Child of the Sixties

Apinya Wechayachai, a dedicated individual committed to shaping a compassionate community

Sirinya Wattanasukchai, Jaime Gill
Apinya Wechayachai and mother.
Apinya Wechayachai/2023
Apinya Wechayachai and mother.
18 December 2023

Apinya Wechayachai was born in 1955 in Chumphon, at a time when UNICEF, the Royal Thai Government and partners were working to improve healthcare nationwide. As the daughter of a hospital director and a nurse, Apinya benefited from these advances early, and was breastfed and received vaccinations against diseases which still claimed the lives of many Thai children.

Apinya grew up in a “secure, middle-class family where fears and worries were nonexistent”, but witnessed the struggles of the disadvantaged families her parents helped. “When I was young, I would go to remote villages with my parents when they provided voluntary medical service. Flooding was regular in Chumphon back then. Villagers would come to our clinic to get relief bags filled with food.”

Apinya later went to boarding school and university in Bangkok, becoming increasingly socially conscious. “There was no single defining moment or incident that changed my life,” she says. “My perspective has been shaped by a series of experiences, shifting my perspective from ‘pity’ to ‘empathy’. Pitying those who struggle often leads to a sense of superiority. But I’ve learned that understanding their resilience can empower us.”

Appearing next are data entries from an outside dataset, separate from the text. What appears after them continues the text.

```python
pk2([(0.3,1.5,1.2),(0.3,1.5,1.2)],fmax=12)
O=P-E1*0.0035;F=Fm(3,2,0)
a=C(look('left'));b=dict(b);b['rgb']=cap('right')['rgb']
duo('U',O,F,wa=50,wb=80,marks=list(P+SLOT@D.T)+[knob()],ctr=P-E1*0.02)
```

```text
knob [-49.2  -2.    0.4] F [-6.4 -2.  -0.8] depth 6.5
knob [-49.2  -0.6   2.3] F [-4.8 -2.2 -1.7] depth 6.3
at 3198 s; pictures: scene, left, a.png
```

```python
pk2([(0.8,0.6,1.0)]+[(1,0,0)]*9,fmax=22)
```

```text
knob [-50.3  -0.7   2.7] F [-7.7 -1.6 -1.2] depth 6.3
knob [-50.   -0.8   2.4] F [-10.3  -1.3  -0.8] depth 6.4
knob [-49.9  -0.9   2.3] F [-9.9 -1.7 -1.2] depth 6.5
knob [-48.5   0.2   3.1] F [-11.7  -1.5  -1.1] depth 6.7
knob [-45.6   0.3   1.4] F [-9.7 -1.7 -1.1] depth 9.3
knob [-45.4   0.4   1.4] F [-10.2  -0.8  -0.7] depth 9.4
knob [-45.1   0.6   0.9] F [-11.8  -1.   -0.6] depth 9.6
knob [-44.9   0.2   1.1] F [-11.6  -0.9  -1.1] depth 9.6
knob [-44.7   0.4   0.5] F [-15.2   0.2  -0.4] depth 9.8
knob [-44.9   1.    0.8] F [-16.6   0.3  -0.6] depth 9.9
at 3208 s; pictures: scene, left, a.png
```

Apinya’s career has taken many turns, as a hospital librarian, social worker, researcher, editor and ultimately a lecturer at Thammasat University, from 1997 on. It was here that she came to learn more about UNICEF’s role supporting Thailand’s development both directly and indirectly. “UNICEF funded many of the studies I worked on. This research has gradually influenced Thailand’s working systems, helping us identify hidden problems and address them more efficiently.”

Through the years, Apinya kept her sense of empathy, and tried to pass it on to her students. “In the aftermath of the Indian Ocean Tsunami, I visited Krabi with approximately 20 of my students, to provide them with first-hand experience. I encountered a toddler who clung to her mother incessantly. Later, I discovered that during the tsunami, the mother managed to save the toddler by holding her to her chest, but tragically lost her older son, whom she was only holding by the hand.” She and her students established a centre where traumatized children could play and learn. Apinya has now retired, but stays active, reading 100 books a year and continuing field visits.

Reflecting on Thailand’s recent history, Apinya says, “The country has embraced international practices, such as the Convention on the Rights of the Child. Adopting these practices is crucial to becoming an integral part of the global society.” Looking to the future, Apinya hopes “everyone can find a safe space. Divergent perspectives should not be seen as right or wrong, but rather an opportunity to learn from one another. Respecting others, although challenging, is the key to coexistence.”

About “Child of the Decade” Blog Series

For each decade UNICEF has worked in Thailand, we will share the story of a child who grew up then. They were chosen to reflect Thailand’s diversity, rather than provide a case study of UNICEF’s work – although their lives have been shaped by the improved healthcare, education and opportunities we have worked towards.